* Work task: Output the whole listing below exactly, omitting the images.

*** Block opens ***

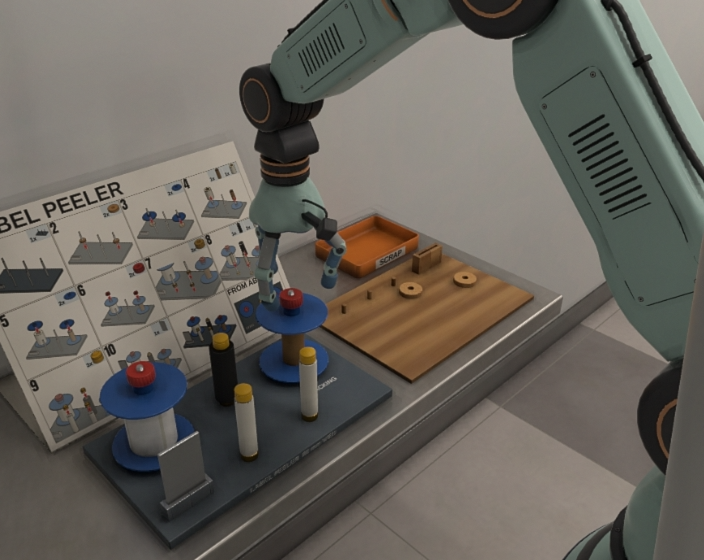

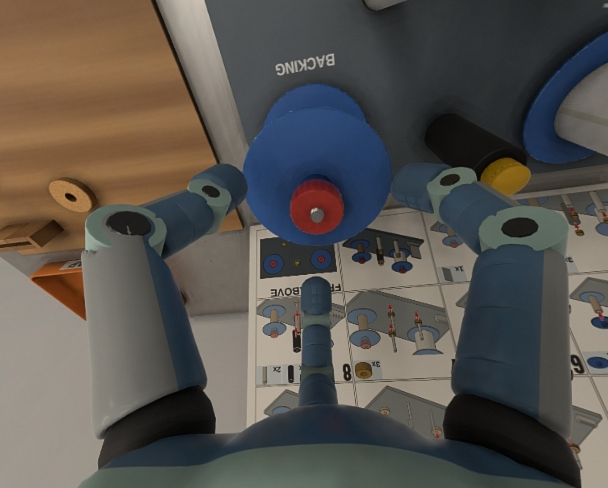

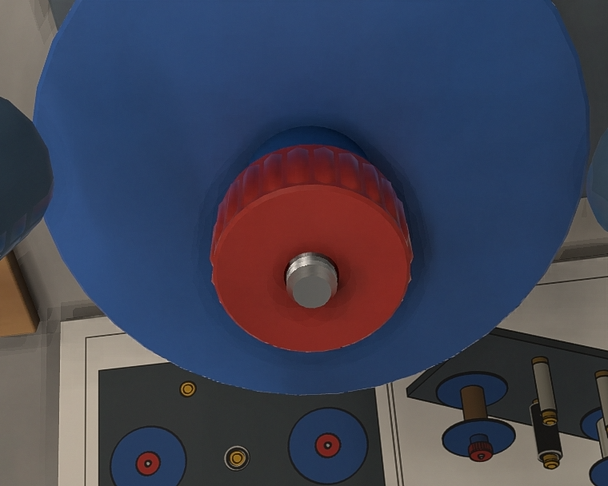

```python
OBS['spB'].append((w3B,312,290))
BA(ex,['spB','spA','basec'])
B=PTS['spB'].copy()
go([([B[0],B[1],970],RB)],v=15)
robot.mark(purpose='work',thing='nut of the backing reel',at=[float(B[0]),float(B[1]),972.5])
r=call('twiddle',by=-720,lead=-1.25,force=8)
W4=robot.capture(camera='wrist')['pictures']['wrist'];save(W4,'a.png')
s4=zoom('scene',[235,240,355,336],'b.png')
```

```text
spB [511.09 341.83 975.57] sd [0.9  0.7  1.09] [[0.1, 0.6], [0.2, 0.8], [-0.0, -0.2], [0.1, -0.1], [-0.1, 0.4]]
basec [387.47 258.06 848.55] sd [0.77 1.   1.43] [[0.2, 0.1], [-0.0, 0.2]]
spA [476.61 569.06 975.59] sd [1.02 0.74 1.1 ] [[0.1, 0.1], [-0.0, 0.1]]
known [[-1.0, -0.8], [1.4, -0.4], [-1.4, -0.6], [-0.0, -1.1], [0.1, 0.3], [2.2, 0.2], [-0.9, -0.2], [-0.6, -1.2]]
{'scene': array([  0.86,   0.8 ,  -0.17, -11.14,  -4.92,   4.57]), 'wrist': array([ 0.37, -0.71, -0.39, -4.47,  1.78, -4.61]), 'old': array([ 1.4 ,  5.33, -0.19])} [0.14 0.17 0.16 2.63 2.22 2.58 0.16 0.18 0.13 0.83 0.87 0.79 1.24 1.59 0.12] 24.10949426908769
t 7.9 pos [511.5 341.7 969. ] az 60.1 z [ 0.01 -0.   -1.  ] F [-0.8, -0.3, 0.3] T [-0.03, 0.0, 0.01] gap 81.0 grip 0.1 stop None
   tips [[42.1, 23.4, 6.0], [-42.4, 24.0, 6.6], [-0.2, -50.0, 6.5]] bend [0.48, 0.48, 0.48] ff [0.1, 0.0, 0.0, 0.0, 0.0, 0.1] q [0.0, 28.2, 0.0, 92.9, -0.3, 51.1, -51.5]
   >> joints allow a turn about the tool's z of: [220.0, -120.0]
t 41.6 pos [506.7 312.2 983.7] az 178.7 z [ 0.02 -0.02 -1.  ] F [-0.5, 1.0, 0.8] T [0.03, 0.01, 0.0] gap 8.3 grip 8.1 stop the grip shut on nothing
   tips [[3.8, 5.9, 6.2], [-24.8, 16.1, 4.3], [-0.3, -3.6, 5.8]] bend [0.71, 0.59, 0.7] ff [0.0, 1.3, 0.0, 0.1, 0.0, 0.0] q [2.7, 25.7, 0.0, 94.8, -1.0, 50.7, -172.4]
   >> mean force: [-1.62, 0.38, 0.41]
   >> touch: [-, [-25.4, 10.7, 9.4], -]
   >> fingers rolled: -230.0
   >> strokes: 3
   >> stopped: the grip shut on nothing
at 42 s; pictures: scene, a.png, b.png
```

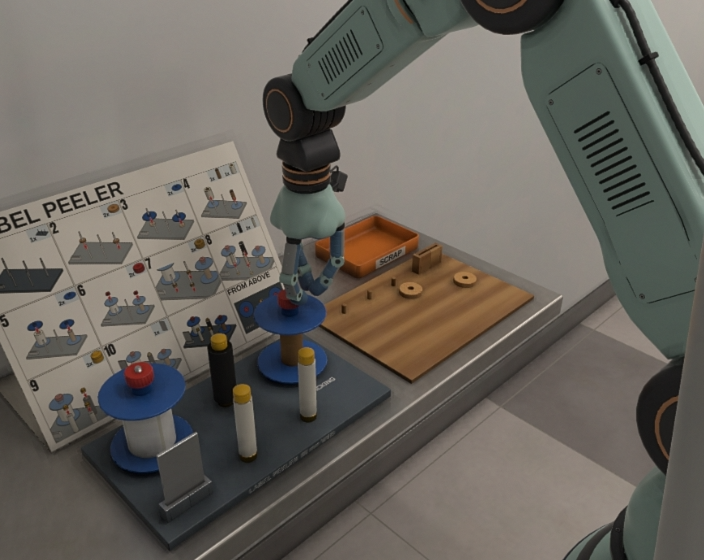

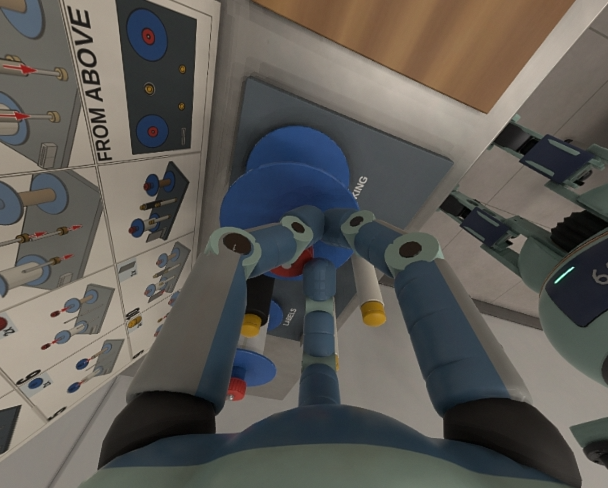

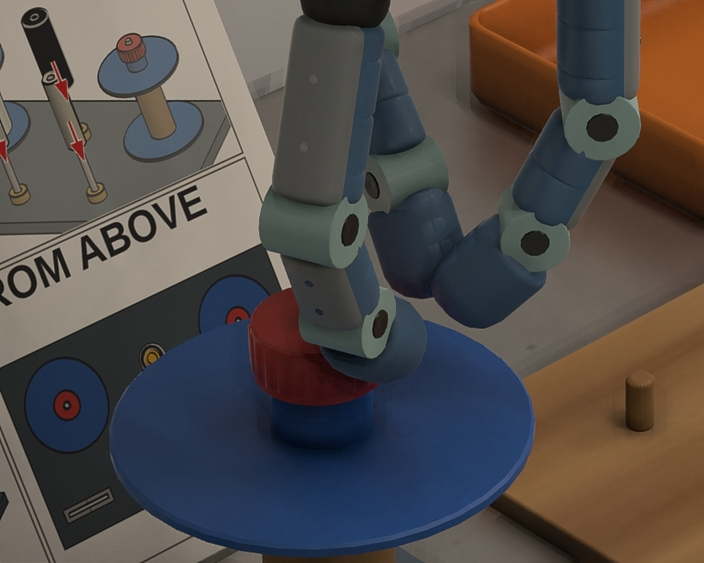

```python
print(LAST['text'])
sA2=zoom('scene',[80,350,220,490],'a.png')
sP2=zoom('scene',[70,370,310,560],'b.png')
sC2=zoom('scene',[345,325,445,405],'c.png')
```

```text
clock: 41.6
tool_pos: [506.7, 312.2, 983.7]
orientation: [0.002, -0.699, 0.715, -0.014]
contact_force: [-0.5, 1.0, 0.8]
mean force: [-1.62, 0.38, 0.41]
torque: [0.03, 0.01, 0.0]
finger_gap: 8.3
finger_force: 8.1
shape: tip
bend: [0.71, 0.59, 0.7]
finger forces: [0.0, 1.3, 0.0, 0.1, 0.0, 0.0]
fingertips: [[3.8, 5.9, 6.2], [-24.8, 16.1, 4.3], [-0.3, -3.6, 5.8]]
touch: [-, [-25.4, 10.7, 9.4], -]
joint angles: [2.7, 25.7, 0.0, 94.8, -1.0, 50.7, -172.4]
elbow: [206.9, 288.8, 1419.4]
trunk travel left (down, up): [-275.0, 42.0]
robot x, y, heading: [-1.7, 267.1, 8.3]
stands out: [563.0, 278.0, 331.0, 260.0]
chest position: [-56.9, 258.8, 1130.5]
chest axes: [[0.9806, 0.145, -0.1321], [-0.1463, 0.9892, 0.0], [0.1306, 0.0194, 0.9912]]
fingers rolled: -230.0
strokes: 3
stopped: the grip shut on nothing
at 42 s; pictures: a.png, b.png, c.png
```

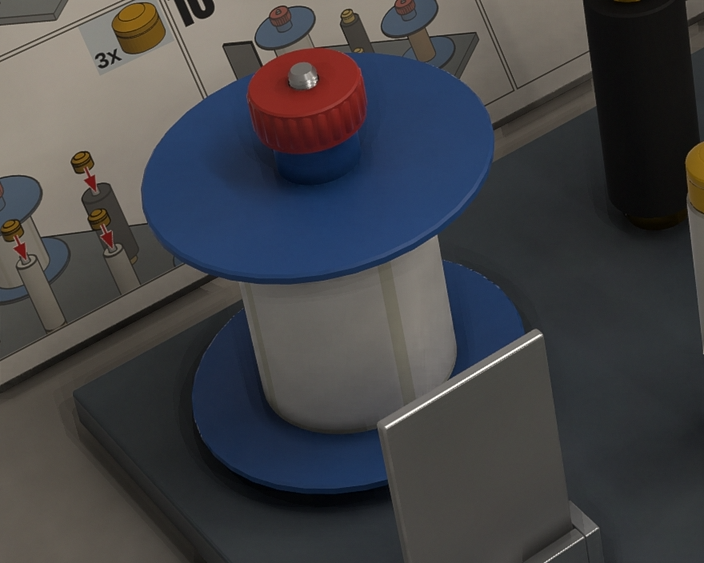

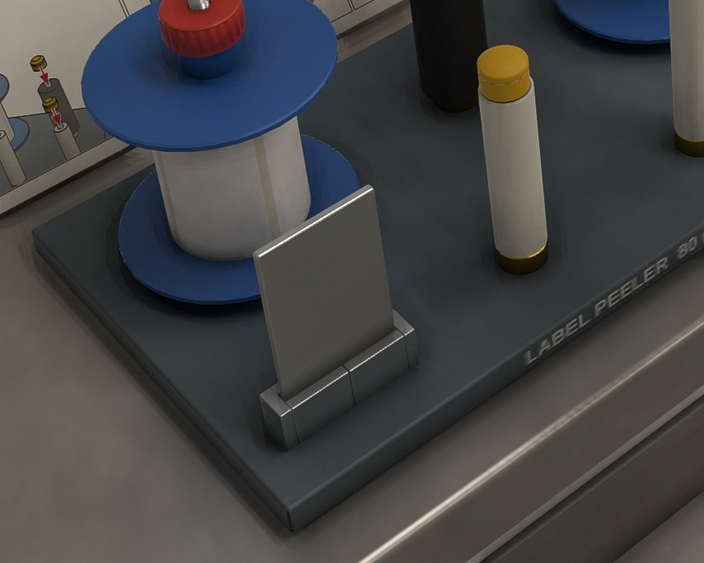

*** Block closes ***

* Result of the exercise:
```python
OBS['spB'].append((w3B,312,290))
BA(ex,['spB','spA','basec'])
B=PTS['spB'].copy()
go([([B[0],B[1],970],RB)],v=15)
robot.mark(purpose='work',thing='nut of the backing reel',at=[float(B[0]),float(B[1]),972.5])
r=call('twiddle',by=-720,lead=-1.25,force=8)
W4=robot.capture(camera='wrist')['pictures']['wrist'];save(W4,'a.png')
s4=zoom('scene',[235,240,355,336],'b.png')
```

```text
spB [511.09 341.83 975.57] sd [0.9  0.7  1.09] [[0.1, 0.6], [0.2, 0.8], [-0.0, -0.2], [0.1, -0.1], [-0.1, 0.4]]
basec [387.47 258.06 848.55] sd [0.77 1.   1.43] [[0.2, 0.1], [-0.0, 0.2]]
spA [476.61 569.06 975.59] sd [1.02 0.74 1.1 ] [[0.1, 0.1], [-0.0, 0.1]]
known [[-1.0, -0.8], [1.4, -0.4], [-1.4, -0.6], [-0.0, -1.1], [0.1, 0.3], [2.2, 0.2], [-0.9, -0.2], [-0.6, -1.2]]
{'scene': array([  0.86,   0.8 ,  -0.17, -11.14,  -4.92,   4.57]), 'wrist': array([ 0.37, -0.71, -0.39, -4.47,  1.78, -4.61]), 'old': array([ 1.4 ,  5.33, -0.19])} [0.14 0.17 0.16 2.63 2.22 2.58 0.16 0.18 0.13 0.83 0.87 0.79 1.24 1.59 0.12] 24.10949426908769
t 7.9 pos [511.5 341.7 969. ] az 60.1 z [ 0.01 -0.   -1.  ] F [-0.8, -0.3, 0.3] T [-0.03, 0.0, 0.01] gap 81.0 grip 0.1 stop None
   tips [[42.1, 23.4, 6.0], [-42.4, 24.0, 6.6], [-0.2, -50.0, 6.5]] bend [0.48, 0.48, 0.48] ff [0.1, 0.0, 0.0, 0.0, 0.0, 0.1] q [0.0, 28.2, 0.0, 92.9, -0.3, 51.1, -51.5]
   >> joints allow a turn about the tool's z of: [220.0, -120.0]
t 41.6 pos [506.7 312.2 983.7] az 178.7 z [ 0.02 -0.02 -1.  ] F [-0.5, 1.0, 0.8] T [0.03, 0.01, 0.0] gap 8.3 grip 8.1 stop the grip shut on nothing
   tips [[3.8, 5.9, 6.2], [-24.8, 16.1, 4.3], [-0.3, -3.6, 5.8]] bend [0.71, 0.59, 0.7] ff [0.0, 1.3, 0.0, 0.1, 0.0, 0.0] q [2.7, 25.7, 0.0, 94.8, -1.0, 50.7, -172.4]
   >> mean force: [-1.62, 0.38, 0.41]
   >> touch: [-, [-25.4, 10.7, 9.4], -]
   >> fingers rolled: -230.0
   >> strokes: 3
   >> stopped: the grip shut on nothing
at 42 s; pictures: scene, a.png, b.png
```




```python
print(LAST['text'])
sA2=zoom('scene',[80,350,220,490],'a.png')
sP2=zoom('scene',[70,370,310,560],'b.png')
sC2=zoom('scene',[345,325,445,405],'c.png')
```

```text
clock: 41.6
tool_pos: [506.7, 312.2, 983.7]
orientation: [0.002, -0.699, 0.715, -0.014]
contact_force: [-0.5, 1.0, 0.8]
mean force: [-1.62, 0.38, 0.41]
torque: [0.03, 0.01, 0.0]
finger_gap: 8.3
finger_force: 8.1
shape: tip
bend: [0.71, 0.59, 0.7]
finger forces: [0.0, 1.3, 0.0, 0.1, 0.0, 0.0]
fingertips: [[3.8, 5.9, 6.2], [-24.8, 16.1, 4.3], [-0.3, -3.6, 5.8]]
touch: [-, [-25.4, 10.7, 9.4], -]
joint angles: [2.7, 25.7, 0.0, 94.8, -1.0, 50.7, -172.4]
elbow: [206.9, 288.8, 1419.4]
trunk travel left (down, up): [-275.0, 42.0]
robot x, y, heading: [-1.7, 267.1, 8.3]
stands out: [563.0, 278.0, 331.0, 260.0]
chest position: [-56.9, 258.8, 1130.5]
chest axes: [[0.9806, 0.145, -0.1321], [-0.1463, 0.9892, 0.0], [0.1306, 0.0194, 0.9912]]
fingers rolled: -230.0
strokes: 3
stopped: the grip shut on nothing
at 42 s; pictures: a.png, b.png, c.png
```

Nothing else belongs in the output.